Dalam menghadapi bermacam masalah kehidupan di dunia ini, manusia akan
menampilkan berbagai alat untuk mengatasi masalahnya. Alat dalam hal ini adalah
pikiran atau akal yang berfungsi di dalam pembahasaannya secara filosofis tentang
masalah yang dihadapi. Pikiran atau akal yang digunakan mengatasi masalah ini
senantiasa bersifat ilmiah.
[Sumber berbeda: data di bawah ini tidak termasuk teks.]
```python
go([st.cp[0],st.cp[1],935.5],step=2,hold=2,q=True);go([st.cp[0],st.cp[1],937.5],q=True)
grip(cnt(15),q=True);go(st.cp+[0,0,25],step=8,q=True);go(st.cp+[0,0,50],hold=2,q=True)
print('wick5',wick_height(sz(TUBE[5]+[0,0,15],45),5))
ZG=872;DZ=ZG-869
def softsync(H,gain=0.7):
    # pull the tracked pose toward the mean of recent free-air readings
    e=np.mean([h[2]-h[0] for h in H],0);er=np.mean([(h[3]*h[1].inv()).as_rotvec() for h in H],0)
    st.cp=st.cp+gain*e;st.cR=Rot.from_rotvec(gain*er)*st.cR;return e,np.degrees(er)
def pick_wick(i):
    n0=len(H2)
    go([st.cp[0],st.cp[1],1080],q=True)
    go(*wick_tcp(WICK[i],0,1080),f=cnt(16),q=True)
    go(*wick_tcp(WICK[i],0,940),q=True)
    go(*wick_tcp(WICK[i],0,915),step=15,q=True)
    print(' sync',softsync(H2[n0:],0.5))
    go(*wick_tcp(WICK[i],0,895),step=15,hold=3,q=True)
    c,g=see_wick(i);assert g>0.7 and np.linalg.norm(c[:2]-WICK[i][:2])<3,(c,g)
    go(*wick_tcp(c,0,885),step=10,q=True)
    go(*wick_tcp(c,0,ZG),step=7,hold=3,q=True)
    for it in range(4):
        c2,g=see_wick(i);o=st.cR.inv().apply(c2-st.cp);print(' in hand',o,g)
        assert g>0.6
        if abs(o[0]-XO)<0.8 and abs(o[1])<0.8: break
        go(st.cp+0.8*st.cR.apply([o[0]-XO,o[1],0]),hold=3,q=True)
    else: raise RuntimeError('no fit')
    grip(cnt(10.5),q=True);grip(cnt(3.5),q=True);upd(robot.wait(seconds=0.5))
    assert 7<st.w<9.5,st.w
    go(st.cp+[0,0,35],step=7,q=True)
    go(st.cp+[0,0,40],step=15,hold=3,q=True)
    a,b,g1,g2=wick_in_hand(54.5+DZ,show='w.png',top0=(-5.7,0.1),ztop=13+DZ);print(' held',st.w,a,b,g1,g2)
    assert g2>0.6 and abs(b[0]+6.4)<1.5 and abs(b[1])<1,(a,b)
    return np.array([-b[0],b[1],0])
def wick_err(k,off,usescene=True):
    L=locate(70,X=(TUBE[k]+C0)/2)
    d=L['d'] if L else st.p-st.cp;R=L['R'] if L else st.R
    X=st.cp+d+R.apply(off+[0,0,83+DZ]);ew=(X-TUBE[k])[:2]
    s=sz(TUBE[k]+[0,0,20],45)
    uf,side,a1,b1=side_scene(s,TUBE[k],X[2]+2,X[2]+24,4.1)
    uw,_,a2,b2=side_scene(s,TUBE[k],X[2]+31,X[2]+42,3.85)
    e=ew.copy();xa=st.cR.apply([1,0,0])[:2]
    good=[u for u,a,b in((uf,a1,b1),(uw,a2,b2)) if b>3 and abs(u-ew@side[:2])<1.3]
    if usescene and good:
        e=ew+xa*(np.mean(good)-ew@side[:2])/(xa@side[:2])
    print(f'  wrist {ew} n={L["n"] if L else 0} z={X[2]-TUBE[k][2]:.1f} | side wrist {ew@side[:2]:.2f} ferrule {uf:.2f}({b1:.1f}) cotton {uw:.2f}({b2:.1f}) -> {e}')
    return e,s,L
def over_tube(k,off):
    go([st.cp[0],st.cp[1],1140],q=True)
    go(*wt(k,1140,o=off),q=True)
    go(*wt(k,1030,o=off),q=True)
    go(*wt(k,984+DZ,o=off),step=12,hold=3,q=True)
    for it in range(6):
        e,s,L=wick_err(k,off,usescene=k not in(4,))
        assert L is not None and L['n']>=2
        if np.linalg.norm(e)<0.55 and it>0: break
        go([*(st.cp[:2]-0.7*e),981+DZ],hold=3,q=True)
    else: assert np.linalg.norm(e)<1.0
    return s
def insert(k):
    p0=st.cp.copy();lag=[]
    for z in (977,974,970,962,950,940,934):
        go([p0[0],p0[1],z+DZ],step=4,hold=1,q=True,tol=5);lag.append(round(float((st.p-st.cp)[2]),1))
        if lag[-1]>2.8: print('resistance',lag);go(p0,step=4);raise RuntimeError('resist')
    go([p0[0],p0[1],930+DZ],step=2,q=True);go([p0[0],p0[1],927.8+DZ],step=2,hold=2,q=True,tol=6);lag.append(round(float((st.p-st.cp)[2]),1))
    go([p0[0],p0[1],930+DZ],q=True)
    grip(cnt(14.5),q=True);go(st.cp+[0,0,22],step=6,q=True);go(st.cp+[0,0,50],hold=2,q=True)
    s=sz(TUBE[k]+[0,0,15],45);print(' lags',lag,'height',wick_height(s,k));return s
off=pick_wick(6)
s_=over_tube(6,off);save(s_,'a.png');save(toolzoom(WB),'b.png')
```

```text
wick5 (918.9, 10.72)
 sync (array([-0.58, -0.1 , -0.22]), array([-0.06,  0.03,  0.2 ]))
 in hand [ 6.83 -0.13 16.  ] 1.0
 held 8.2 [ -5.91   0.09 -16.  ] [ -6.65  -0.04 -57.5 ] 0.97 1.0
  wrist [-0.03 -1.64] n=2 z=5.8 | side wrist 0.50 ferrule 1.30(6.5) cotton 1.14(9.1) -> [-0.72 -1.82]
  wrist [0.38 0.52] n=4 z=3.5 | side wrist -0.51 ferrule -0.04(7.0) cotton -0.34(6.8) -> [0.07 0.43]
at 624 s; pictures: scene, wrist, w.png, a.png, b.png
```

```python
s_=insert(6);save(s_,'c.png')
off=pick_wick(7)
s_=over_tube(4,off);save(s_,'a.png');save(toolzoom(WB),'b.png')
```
Jadi, pikiran itu harus mempunyai kerangka berpikir ilmiah
untuk mencari hasil kebenaran.
[1]
Jalaluddin, Filsafat Pendidikan Islam (Jakarta: Kalam Mulia. 2010) h. 128.
[2]
Jujun S. Suriassumantri, Filsafat Ilmu; Sebuah Pengantar Populer (Jakarta :
Pustaka Sinar Harapan 2009) h. 105.
[3]
Jalaluddin, Filsafat Pendidikan Islam (Jakarta: Kalam Mulia. 2010) h. 128.
[4]
Jujun S. Suriasumantri, Ilmu dalam Perspektif, Sebuah Kumpulan Karangan Tentang
Hakekat Ilmu (Jakarta: Yayasan Obor Indonesia, 1997) h. 1.
[5]
http://www.logika-berpikir-ilmiah.com diakses pada tanggal 25 Oktober 2013.
[6]
Jujun S. Suriassumantri, Filsafat Ilmu; Sebuah Pengantar Populer (Jakarta:
Pustaka Sinar Harapan, tt) h. 46.
[7]
Suwardi Endraswara, Filsafat Ilmu (Yogyakarta: CAPS, tt) h. 228.
[8]
Amsal Bakhtiar, Filsafat Ilmu (Jakarta: Grafindo Persada, 2004) h. 212.
[9]
Cecep Sumarna, Filsafat Ilmu (Bandung : Mulia Press, 2008) h. 150.
[10]
Aceng Rachmat, Filsafat Ilmu Lanjutan (Jakarta: Fajar Interpratama, 2011) h.
209.
[11]
Suriasumantri, Jujun S. 1997. Ilmu dalam Perspektif, Sebuah Kumpulan Karangan
Tentang Hakekat Ilmu. Jakarta: Yayasan Obor Indonesia.
[12]
Aceng Rachmat, Filsafat Ilmu Lanjutan (Jakarta: Fajar Interpratama, 2011) h.
209.
[13]
Aceng Rachmat, Filsafat Ilmu Lanjutan (Jakarta: Fajar Interpratama, 2011) h.
211.
[14]
Cecep Sumarna, Filsafat Ilmu (Bandung: Mulia Press, 2008) h. 54.